Jeden z kilkunastu kanałów na trasie - ten łączy Małe i Wielkie Jezioro Żabie.


Najdłuższy jak dotąd przekop, z tunelem. Za nim domek dozorcy kanału, w którym można też schronić się przed nocą. A na horyzoncie majaczą już kasztele Igowa.



Pomnik przyrody nieożywionej. To nie jest tunel, to naturalna formacja. Algorytmiczna znaczy.


Ciasne i zarośnięte odgałęzienie prowadzi do przystani w Ab Dendriel.


Przypadkowe skrzyżowanie z koleją podziemną linii do Petrovic.
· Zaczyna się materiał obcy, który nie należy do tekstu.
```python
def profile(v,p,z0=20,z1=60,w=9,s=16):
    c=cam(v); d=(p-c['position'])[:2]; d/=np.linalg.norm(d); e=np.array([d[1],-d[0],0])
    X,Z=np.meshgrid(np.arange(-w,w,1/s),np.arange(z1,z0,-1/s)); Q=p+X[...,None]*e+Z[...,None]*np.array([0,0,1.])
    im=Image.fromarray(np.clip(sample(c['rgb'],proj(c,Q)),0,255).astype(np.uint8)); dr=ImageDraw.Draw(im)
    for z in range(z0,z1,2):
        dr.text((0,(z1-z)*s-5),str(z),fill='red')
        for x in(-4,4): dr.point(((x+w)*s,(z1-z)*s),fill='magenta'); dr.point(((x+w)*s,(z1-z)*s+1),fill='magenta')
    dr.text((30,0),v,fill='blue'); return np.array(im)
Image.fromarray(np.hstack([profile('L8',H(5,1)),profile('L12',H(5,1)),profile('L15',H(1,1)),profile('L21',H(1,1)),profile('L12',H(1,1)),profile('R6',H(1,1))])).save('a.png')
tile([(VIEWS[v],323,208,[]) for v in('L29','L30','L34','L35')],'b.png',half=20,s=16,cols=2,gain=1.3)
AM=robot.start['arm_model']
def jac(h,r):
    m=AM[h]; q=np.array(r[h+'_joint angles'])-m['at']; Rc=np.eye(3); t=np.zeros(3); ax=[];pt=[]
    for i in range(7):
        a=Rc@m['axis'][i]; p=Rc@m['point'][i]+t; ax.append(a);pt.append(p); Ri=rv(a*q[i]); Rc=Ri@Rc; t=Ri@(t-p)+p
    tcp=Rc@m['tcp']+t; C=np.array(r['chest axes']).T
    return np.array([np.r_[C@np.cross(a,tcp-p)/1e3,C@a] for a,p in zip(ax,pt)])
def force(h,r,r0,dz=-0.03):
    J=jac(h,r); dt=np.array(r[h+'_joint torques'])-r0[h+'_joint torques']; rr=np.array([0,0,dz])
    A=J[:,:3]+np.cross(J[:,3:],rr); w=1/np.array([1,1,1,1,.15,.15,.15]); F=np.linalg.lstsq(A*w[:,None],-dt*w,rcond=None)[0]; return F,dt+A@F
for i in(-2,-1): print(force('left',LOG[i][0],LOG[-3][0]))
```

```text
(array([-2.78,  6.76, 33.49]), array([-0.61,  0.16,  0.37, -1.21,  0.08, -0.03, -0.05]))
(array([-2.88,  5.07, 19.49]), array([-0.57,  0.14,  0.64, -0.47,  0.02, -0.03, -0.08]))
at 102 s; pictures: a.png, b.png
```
Kolejny tunel i zamek strzegący przełomu oznajmiają, że jesteśmy już na wodach Igowa.



Na wieczór docieramy do portu w Igowie, ale płyniemy dalej.





Kolejna noc w drodze zastaje nas na bagnach Kuduatenburga. Niewiele wskazuje, że pod tym pustkowiem rozciąga się całe miasto.


Choć miejscami można to i owo zauważyć - poniżej ratusz miejski i Wieczny Ogień.


A tu można zerknąć do ambasady Igowa.


Kanał Rootzgardzki łączy Bagna Kuduatenburskie z centralną częścią Dziadowa.


Skromna tymczasowa przystań i niepozorna od zewnątrz Brama Zachodnia.


A to już Dziadowo Centralne - zamek Pietii.


Płyniemy przez rejony z rozwiniętą gospodarką.


Pod wreszcie zieleniącymi się gałęziami Drzewa Świata.


Stocznia i latarnia morska Rootzgardu - stolicy Dziadowa (choć nie wszyscy się z tym zgodzą).


Możemy też zajrzeć, co Przerażający Pan Mrocznej Cytadeli Zła of Darkness porabia w sypialni.


Ponure bagna w drodze do Innsmouth najeżone są niebezpieczeństwami.


Na szczęście zachód księżyca nad miastem oznajmia, że za plecami znów wstaje nam słońce.


Nie chcemy wiedzieć, jakie plugawe obrzędy mieszkańcy Innsmouth odprawiają na tej wypuszczonej w morze instalacji.


Docieramy do końca wycieczki. Najstarszy odcinek szlaku, wyznaczony jeszcze przez Gerarda, kończy się przystanią na drodze do klasztoru. Ciąg dalszy nastąpi, gdy budowa posunie się dalej.